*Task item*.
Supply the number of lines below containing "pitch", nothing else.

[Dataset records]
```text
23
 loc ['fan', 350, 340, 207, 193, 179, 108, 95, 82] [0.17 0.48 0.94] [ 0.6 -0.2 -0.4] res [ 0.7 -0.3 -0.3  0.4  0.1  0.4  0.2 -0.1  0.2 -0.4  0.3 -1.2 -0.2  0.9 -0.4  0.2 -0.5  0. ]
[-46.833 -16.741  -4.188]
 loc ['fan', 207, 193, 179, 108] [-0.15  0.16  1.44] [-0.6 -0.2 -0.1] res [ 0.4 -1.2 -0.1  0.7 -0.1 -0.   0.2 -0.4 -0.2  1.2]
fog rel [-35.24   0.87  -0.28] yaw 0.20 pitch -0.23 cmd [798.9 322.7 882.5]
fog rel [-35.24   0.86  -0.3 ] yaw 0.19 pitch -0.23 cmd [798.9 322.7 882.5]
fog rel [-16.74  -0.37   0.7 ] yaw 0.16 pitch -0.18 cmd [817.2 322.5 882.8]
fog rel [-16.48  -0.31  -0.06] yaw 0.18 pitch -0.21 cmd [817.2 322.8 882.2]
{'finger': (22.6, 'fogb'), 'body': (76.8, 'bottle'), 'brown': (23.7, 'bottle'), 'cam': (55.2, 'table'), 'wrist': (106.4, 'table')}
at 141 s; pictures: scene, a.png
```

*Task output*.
4